Professor [Nicole] Garnett said the court should act for itself in the Mississippi case -- by overruling Roe.
“When the court straightforwardly upholds the Constitution and stays within its proper role, despite the possibility of negative publicity, as it did in Brown v. Board of Education, its legitimacy is reinforced,” she said. “A negative reaction does not mean that the court has done something illegitimate. It may mean the opposite.”
In October, Liptak also warned about a Supreme Court credibility crisis on the same abortion case, under a lead story headlined “Abortion Leads Charged Docket in Court Return – Challenge For Roberts – Justices Defend Record as Polls Show Decline in Public Support.”
In December 2018, according to Liptak, the newly right-leaning Court was heading into a “dangerous time” for its “legitimacy.”
Yet decades of justices making “progressive” rulings that furthered the liberal agenda without Democrats having to mess with passing actual legislation, hadn’t made a dent in the Court’s reputation.
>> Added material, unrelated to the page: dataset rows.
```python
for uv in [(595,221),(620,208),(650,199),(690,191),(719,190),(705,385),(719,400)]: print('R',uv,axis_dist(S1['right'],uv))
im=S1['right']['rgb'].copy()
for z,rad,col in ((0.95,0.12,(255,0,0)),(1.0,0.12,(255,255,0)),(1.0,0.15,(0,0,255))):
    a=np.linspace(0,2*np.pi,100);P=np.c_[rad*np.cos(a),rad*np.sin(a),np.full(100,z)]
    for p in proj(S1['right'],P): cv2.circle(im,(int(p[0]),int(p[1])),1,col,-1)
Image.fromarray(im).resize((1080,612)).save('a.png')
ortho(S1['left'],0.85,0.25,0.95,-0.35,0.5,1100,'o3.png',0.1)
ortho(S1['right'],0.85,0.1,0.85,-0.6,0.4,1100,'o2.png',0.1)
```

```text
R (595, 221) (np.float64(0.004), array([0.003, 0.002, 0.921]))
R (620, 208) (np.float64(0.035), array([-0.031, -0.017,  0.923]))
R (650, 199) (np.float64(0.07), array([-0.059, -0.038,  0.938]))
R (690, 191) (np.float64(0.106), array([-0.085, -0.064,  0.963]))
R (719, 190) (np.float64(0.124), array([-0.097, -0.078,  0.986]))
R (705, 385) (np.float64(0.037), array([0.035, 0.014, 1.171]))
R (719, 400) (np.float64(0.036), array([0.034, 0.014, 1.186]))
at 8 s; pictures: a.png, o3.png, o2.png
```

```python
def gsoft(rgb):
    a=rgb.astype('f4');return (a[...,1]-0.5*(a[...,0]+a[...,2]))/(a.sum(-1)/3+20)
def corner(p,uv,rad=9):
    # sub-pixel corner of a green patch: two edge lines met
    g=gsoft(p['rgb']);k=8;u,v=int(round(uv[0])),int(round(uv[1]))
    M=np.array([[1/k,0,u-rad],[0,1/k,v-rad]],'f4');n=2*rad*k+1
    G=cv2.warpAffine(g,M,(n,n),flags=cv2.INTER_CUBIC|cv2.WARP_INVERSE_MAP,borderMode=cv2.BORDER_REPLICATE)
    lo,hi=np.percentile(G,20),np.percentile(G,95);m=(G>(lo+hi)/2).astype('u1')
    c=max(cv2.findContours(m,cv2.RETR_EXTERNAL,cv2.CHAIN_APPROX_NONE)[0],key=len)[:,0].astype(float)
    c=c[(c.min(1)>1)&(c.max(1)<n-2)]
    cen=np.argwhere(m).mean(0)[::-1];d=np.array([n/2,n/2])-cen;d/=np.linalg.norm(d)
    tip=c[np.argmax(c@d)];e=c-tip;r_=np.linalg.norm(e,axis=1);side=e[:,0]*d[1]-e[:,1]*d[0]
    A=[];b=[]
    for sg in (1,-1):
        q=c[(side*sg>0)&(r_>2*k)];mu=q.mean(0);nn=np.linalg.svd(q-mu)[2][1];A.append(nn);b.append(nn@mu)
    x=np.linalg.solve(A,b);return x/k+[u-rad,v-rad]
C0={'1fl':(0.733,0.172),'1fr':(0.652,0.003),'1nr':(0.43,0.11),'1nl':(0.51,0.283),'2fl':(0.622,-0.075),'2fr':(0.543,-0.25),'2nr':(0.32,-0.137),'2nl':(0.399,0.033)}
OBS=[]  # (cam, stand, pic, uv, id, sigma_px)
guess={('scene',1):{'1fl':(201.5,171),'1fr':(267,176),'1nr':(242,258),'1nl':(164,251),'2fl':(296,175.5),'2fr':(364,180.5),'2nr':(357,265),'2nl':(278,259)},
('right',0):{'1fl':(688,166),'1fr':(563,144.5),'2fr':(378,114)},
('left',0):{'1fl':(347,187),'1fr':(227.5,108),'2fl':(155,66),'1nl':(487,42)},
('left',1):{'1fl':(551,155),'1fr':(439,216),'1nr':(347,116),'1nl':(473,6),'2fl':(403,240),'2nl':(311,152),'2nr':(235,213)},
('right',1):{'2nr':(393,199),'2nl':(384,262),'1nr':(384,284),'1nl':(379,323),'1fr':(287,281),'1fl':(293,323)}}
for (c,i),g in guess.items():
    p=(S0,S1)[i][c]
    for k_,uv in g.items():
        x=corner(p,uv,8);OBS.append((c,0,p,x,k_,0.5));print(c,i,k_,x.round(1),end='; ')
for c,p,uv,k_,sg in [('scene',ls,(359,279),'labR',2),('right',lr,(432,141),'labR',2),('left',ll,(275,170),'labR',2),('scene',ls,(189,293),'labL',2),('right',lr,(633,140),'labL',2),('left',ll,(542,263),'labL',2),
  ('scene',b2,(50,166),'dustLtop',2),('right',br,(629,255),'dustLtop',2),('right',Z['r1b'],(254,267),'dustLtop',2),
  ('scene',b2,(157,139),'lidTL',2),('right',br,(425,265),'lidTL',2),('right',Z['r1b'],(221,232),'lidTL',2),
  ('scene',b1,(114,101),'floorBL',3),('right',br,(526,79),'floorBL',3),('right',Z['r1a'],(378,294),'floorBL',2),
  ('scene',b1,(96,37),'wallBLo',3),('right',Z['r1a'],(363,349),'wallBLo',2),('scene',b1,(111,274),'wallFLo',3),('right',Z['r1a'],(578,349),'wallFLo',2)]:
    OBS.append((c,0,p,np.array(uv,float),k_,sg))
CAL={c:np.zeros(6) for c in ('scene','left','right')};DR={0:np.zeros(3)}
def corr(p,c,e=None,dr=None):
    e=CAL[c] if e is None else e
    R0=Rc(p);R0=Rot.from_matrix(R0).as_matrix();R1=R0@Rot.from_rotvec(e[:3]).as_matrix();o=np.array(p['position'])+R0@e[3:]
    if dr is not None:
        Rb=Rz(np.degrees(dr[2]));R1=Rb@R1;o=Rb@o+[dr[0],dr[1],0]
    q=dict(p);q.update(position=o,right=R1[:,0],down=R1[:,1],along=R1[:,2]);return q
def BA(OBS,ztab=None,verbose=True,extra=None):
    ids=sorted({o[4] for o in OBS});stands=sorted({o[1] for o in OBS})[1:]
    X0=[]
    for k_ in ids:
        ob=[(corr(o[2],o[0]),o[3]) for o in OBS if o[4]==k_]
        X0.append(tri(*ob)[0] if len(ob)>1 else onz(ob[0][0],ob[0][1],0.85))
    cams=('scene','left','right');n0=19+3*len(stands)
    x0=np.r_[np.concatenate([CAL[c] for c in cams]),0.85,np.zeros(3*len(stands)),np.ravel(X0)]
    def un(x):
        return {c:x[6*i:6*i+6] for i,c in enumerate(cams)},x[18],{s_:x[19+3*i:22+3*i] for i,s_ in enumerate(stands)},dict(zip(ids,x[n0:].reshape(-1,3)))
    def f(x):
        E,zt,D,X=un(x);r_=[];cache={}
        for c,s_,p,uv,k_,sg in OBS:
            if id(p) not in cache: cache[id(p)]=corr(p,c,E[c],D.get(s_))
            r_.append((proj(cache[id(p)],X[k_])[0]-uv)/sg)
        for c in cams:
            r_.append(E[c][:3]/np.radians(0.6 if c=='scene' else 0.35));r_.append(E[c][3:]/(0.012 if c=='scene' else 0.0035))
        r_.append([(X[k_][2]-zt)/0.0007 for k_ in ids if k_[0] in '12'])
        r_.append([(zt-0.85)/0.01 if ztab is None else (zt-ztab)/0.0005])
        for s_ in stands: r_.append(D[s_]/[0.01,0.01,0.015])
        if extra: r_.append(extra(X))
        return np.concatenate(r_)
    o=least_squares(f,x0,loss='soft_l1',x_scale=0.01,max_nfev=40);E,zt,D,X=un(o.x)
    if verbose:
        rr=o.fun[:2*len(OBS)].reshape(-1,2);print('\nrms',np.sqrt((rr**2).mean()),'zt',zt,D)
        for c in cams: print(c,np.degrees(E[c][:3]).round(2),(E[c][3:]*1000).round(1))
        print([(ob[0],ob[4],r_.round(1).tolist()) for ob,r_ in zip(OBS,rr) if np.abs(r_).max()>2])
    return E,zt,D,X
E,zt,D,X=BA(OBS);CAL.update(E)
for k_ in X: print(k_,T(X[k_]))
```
Funny how that works.
P.S. Saturday’s paper hosted a screed on the same topic by the paper’s former Supreme Court reporter, Linda Greenhouse. The online headline was astringent: “The Supreme Court Gaslights Its Way to the End of Roe.”
Greenhouse, who marched for abortion in 1989 while a Times reporter and is obsessed with the topic, was especially concerned about Justice Brett Kavanaugh.
More gaslighting: The superficial plausibility of Justice Kavanaugh’s analogy between Plessy v. Ferguson and Roe v. Wade dissolves with a second’s contemplation. For one thing, Plessy negated individual liberty, while Roe expanded it….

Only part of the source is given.